MCI Moves Ahead in Wireless Broadband

MCI WorldCom Inc. has found a way to get wireless-broadband
services up and running without waiting for the government to issue two-way MMDS licenses,
allowing the carrier to both test the technology and to refine its market plan for planned
rollouts of the high-capacity systems later this year.

"As we test and build out our [multichannel multipoint
distribution service] platform in larger cities, our service-market trials will be hosted
in smaller cities where we have existing wireless assets," MCI WorldCom Wireless
Solutions president John Stupka said. "By market-testing now, we'll be able to
offer our customers in certain markets a competitive package of broadband services by the
end of the year."

To accomplish its interim goals, the carrier is using the
small slice of spectrum it holds in the Wireless Communications Service band to offer
two-way high-speed fixed services in market trials now under way in Jackson, Miss.; Baton
Rouge, La.; and Memphis, Tenn.

Stupka said the company is offering two versions of the
service -- one operating at a scalable range of digital-subscriber-line speeds for
business customers, and the other at 310 kilobits per second for residences at a monthly
rate of $39.95.

Because WCS operates at 2.3 gigahertz -- sandwiched between
the frequencies used by MMDS at 2.1 GHz and 2.5 GHz to 2.7 GHz -- the company is able to
get a feel for operations at the MMDS frequencies while it awaits long-delayed two-way
licenses. That process at the Federal Communications Commission is now expected to
conclude this summer.

"We're using the current-generation platform
supplied by Hybrid Networks [Inc.], but soon, we'll begin testing some of the new
systems coming on the market," MCI spokesman Joe Paluska said.

These tests will get under way in the Boston and Dallas
areas in the second quarter, and they will run for two to three months, after which the
carrier will bring paying customers on for a market trial, Paluska said.

The company isn't saying which vendors' systems
will be chosen for these big-city trials.
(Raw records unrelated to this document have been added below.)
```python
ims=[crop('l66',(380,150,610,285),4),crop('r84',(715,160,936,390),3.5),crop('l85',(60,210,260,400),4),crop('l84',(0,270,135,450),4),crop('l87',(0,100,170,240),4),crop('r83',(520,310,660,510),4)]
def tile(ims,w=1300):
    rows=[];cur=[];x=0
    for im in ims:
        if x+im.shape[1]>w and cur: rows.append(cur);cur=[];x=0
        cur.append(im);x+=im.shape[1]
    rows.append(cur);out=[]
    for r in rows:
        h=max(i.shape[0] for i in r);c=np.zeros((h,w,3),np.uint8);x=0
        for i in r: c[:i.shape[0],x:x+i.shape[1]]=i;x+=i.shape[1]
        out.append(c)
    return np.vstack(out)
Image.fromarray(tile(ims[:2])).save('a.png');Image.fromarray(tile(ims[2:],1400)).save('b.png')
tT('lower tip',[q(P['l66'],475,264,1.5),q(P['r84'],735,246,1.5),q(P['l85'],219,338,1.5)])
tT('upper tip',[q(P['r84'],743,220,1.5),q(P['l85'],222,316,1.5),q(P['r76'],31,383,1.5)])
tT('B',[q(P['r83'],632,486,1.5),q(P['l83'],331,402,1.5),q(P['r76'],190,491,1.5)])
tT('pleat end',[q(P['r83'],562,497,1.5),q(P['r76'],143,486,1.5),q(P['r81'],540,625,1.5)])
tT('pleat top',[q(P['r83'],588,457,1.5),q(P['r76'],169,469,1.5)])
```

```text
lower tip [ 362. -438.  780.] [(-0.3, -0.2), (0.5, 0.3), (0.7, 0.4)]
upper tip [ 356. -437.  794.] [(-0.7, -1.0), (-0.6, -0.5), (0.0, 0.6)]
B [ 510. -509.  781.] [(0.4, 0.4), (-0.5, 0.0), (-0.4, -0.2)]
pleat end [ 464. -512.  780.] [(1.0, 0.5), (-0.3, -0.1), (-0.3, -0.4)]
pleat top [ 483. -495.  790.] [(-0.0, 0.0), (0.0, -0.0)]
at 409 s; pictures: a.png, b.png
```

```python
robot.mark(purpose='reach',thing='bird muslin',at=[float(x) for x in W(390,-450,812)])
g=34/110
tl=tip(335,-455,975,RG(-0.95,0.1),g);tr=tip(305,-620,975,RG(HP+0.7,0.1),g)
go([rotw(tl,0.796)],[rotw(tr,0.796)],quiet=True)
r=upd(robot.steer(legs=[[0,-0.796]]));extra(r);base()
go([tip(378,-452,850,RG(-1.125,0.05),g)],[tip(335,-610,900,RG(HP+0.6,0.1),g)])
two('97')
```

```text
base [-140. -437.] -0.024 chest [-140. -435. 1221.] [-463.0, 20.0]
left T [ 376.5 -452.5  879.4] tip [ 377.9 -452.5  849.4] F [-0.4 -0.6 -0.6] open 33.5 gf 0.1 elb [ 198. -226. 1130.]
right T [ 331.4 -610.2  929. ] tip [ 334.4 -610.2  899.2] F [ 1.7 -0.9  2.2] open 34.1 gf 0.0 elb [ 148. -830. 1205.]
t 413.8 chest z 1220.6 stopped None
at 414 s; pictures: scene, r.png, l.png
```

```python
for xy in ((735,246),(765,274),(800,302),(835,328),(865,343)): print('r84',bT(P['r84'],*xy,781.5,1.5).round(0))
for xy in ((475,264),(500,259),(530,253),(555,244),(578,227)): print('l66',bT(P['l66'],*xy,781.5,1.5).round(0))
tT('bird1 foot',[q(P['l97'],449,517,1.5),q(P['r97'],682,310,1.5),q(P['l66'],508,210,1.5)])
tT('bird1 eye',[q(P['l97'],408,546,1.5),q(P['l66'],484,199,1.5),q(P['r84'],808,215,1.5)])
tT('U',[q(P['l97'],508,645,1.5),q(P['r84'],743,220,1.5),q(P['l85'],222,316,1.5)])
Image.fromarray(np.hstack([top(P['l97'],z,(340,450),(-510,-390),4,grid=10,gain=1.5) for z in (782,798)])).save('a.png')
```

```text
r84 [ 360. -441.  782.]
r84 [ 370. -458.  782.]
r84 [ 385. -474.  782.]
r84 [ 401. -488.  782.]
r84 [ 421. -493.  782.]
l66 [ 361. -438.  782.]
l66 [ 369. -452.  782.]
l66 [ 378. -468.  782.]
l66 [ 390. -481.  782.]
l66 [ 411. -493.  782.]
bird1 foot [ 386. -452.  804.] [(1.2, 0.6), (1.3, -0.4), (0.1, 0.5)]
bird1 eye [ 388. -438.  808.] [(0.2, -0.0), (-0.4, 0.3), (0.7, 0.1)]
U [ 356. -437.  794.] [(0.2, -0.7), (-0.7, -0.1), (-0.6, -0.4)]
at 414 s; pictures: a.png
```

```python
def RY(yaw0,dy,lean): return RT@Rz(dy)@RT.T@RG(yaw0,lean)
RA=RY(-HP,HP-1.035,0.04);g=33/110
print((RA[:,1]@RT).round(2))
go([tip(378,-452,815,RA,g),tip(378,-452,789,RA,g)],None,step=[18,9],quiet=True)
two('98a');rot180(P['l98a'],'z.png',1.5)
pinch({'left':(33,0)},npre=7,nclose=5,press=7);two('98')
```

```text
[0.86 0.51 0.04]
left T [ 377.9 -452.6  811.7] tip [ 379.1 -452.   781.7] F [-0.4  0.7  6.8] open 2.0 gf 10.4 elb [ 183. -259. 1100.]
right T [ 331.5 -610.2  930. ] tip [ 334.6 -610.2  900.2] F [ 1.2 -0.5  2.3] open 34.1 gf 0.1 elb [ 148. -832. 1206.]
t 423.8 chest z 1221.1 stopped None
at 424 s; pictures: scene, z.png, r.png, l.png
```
Paluska named ADC Telecommunications Inc., Cisco
Systems Inc., Motorola Inc., Hybrid, Nortel Networks and Lucent Technologies as vendors
with which MCI is evaluating platforms, Paluska said.

All of these companies are in the process of bringing to
market two-way wireless-broadband systems that are meant to overcome the limitations that,
so far, have held back deployment of point-to-multipoint networks in the United States,
for MMDS and for higher-frequency local multipoint distribution service.

The FCC has long been prepared to move ahead with two-way
licensing of MMDS operators, but it has held off pending operator determination that the
technology is ready.

The latest vendor to make its next-generation-system
intentions known is ADC, which said last week that it was introducing a two-way system
designed specifically for the MMDS and WCS frequencies.

The new "Axity" line is a carrier-class system
that takes advantage of the Data Over Cable Service Interface Specification standard to
meet market requirements for redundancy, low costs and scalability, said John Frederick,
vice president and general manager of the company's broadband-wireless-access unit.

The new ADC system -- operating in five field trials in the
United States, Canada and Latin America -- exploits the expanded feature sets some vendors
have implemented in their DOCSIS chip sets to provide the equalization and
mixed-modulation formats needed for wireless operations.

This means there are no great costs associated with moving
the platform to wireless, which results in an overall customer-premises-equipment cost of
under $500 in volume deployments, Frederick said.